四月里,富达礼、庆德联袂而来。自文定之后,这两位已经不能像以前一样进出妹妹的院子了,今天来,也是商量了好久的。吭哧吭哧地缝了好几个月的衣服,这样的妹妹,一向又懂事,不心疼才怪。

要是再平常一点呢,估计两人也就是‘认真当差,好好当官,光耀门楣,捎带着给妹妹长脸’。这会儿,说话的内容完全就是另外的样子了。

两人进来,淑嘉让他们一道坐在书房南窗下的海棠式桌边,兄妹三人围桌而坐。丫环上茶,淑嘉笑问:“哥哥们怎么有空到我这里来坐了?”庆德对富达礼挤挤眼,他成心的。

富达礼暗暗记下一笔。咳嗽一声:“礼部定的日子是五月初……那个,你快要嫁了……怎么着,也是嫁妹妹,我们……有些话要说。”

庆德对着淑嘉坏笑,暗暗作眼色:看他憋屈了,多好玩啊。

“你就按着规矩走,不争不失,保你平安……把事儿都办得光滑,就招人疼,让人离不开……男人就是再有心爱的人,这一条有了,你就能保全自己了……男人吧,不喜欢太刚强爱闹的女人……”富达礼说得磕磕巴巴,淑嘉听了一阵儿才明白,诧异于这位一切行为向父亲看齐的哥哥居然向妹妹说这种……夫妻相处之道。
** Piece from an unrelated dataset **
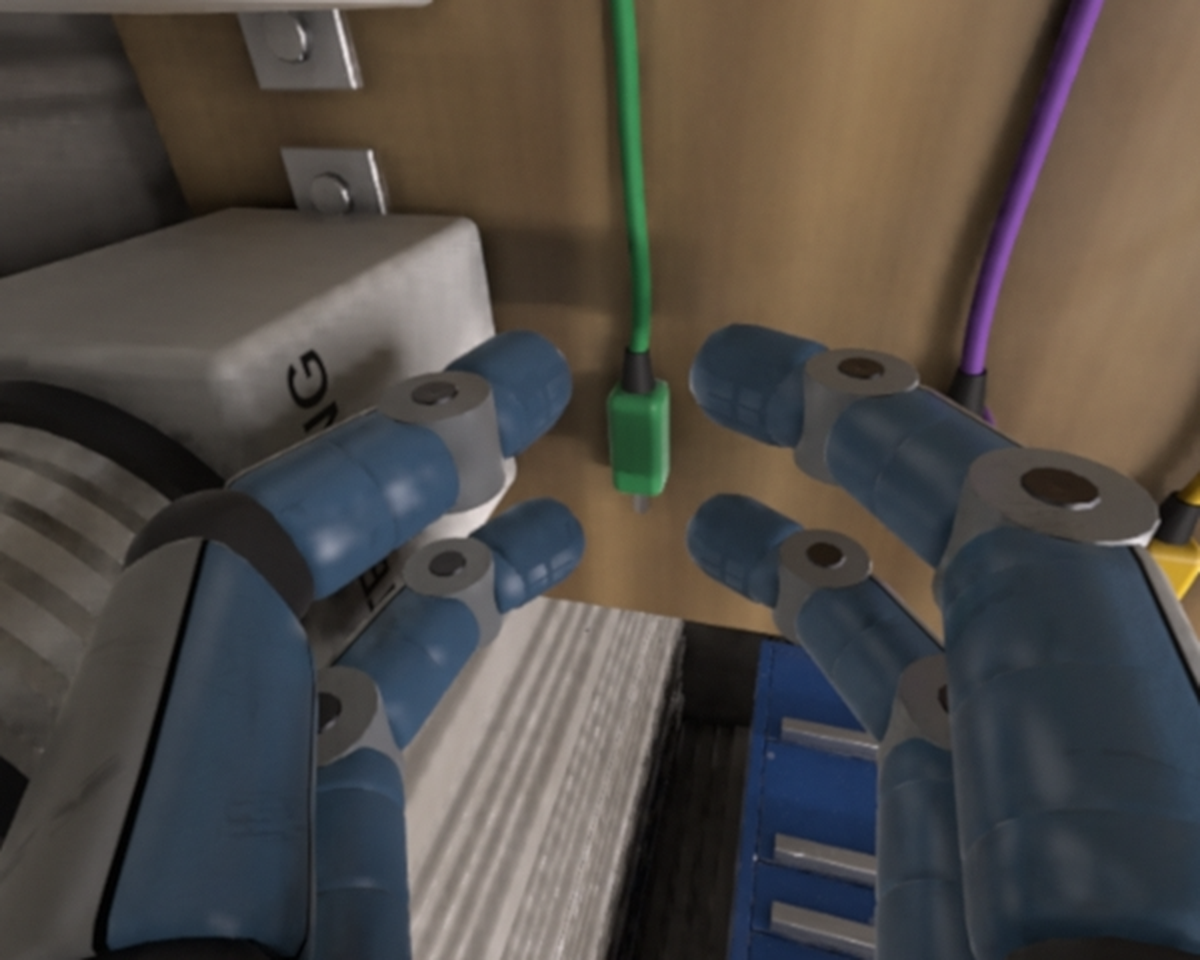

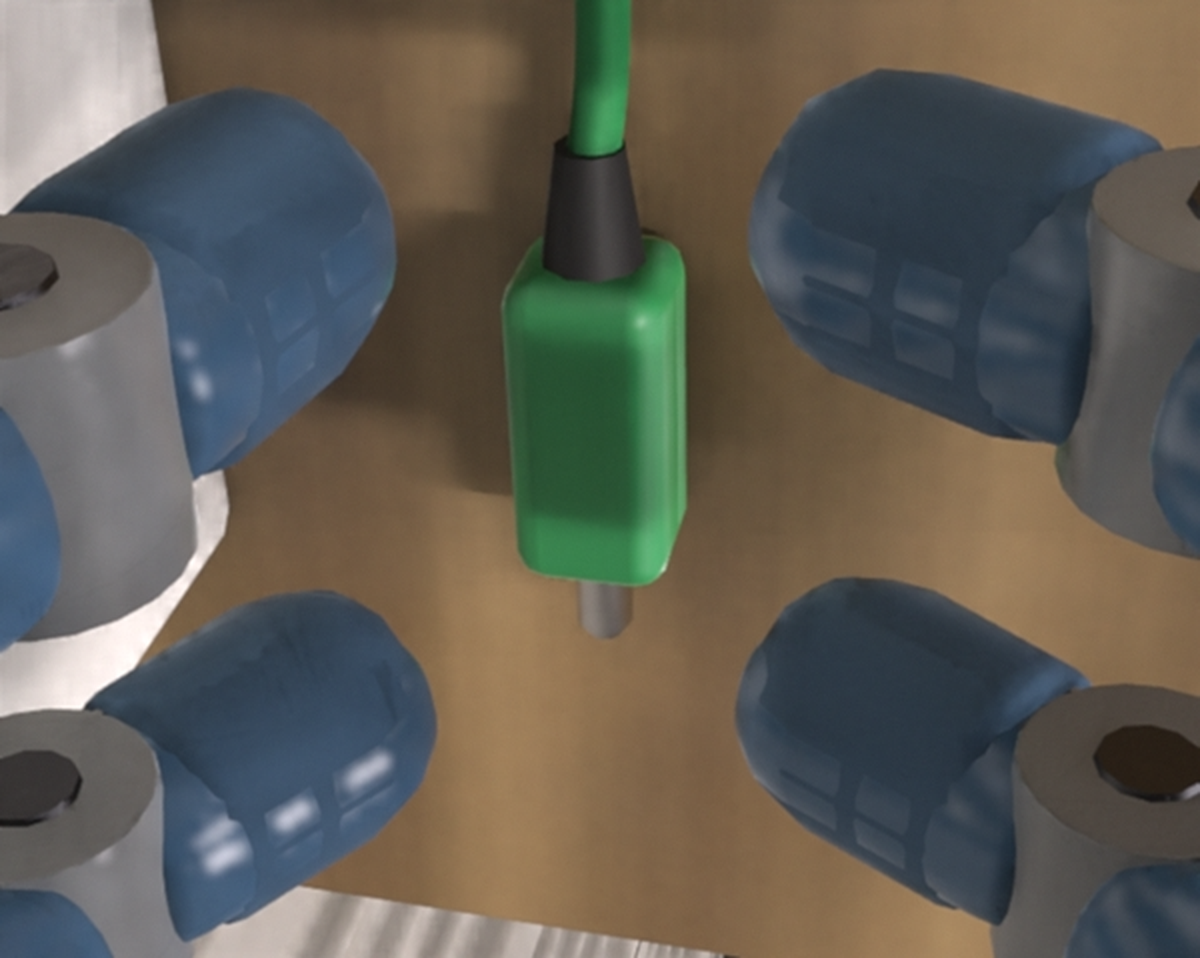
庆德笑够了:“哎,我跟你说啊!男人么,当然想有个贤良老婆,可也想日子新鲜刺激些不是?每个男人心里都住着一个贱人,你也不能让他太舒服了——哎,你别笑啊,说真格的。你要不是我妹妹,要不是这些年来咱们好,我才不说这招打的话呢。这话可不能跟你嫂子们说啊。你要太懂事了太让男人太舒服了,他该当你不存在了。或者只有倒了霉的时候才想到你,听着风光了,其实就是个破烂摊儿啊!”